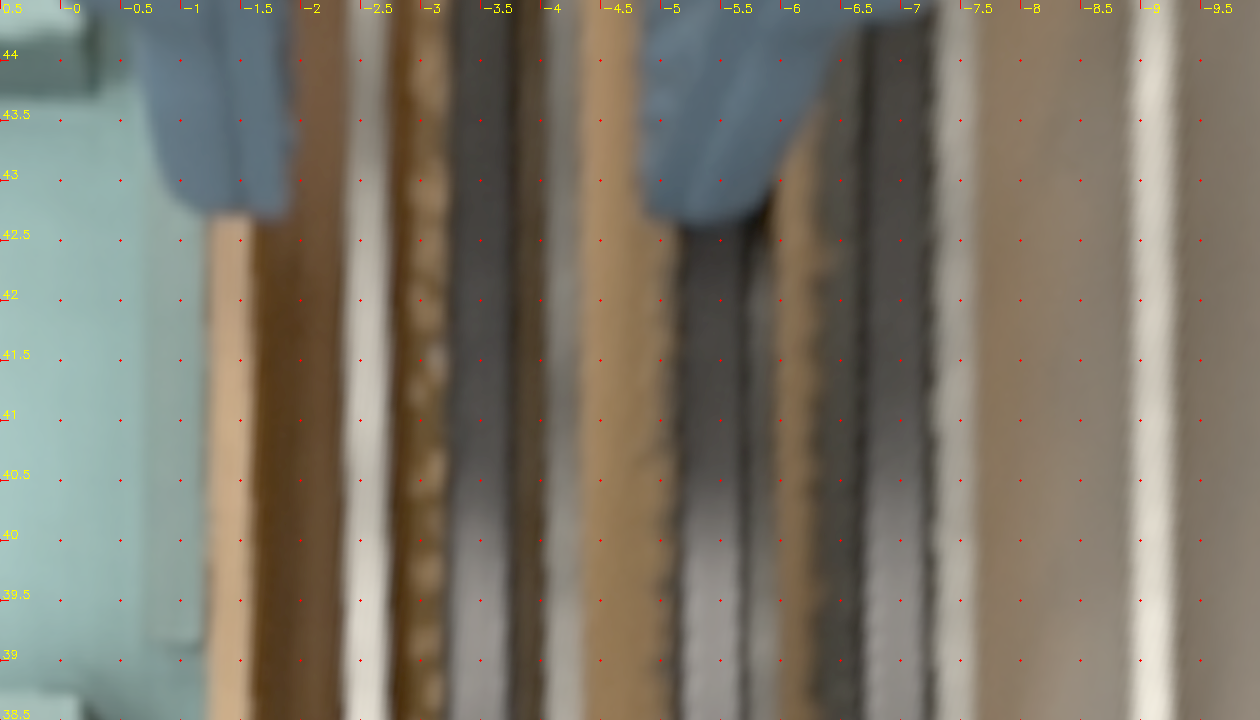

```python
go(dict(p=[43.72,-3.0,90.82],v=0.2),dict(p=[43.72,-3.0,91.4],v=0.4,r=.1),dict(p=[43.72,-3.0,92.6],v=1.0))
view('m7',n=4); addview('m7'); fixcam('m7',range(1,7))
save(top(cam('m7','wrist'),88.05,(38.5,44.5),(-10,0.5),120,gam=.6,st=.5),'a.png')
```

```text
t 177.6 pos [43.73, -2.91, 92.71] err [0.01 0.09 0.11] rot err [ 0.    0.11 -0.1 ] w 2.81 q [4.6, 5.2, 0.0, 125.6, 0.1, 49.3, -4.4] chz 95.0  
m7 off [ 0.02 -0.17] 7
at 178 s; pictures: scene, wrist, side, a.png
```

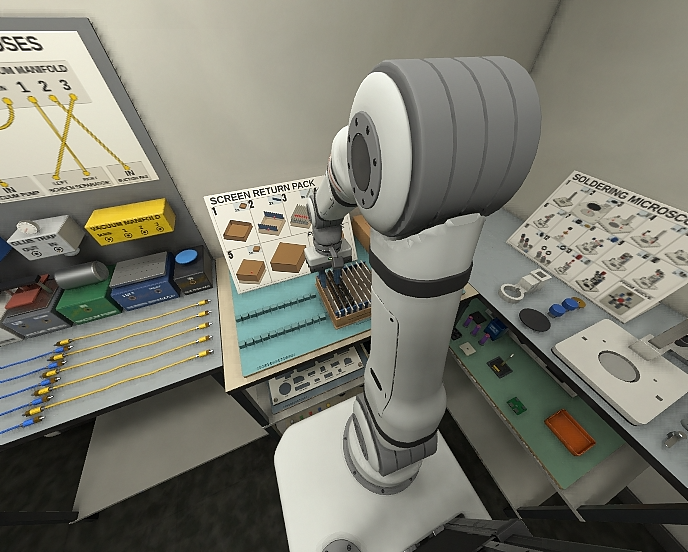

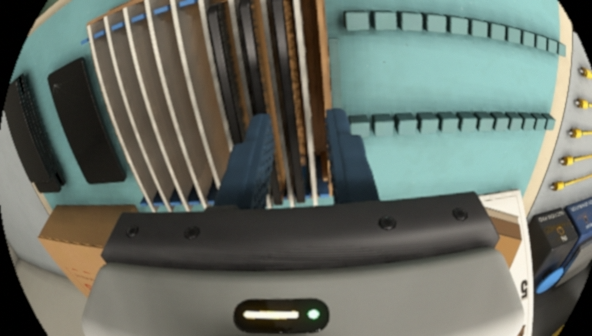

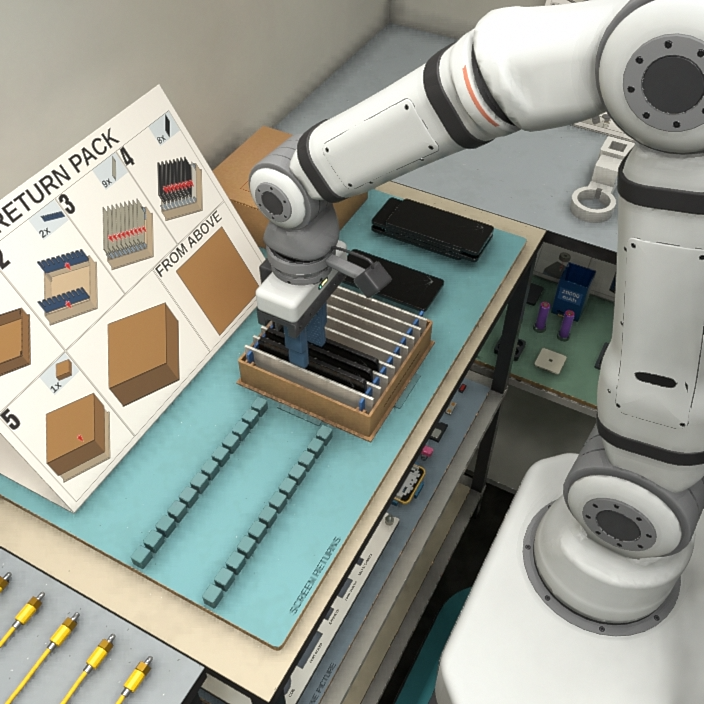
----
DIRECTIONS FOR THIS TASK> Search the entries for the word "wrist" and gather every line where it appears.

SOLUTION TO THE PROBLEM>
save(top(cam('m7','wrist'),88.05,(38.5,44.5),(-10,0.5),120,gam=.6,st=.5),'a.png')
at 178 s; pictures: scene, wrist, side, a.png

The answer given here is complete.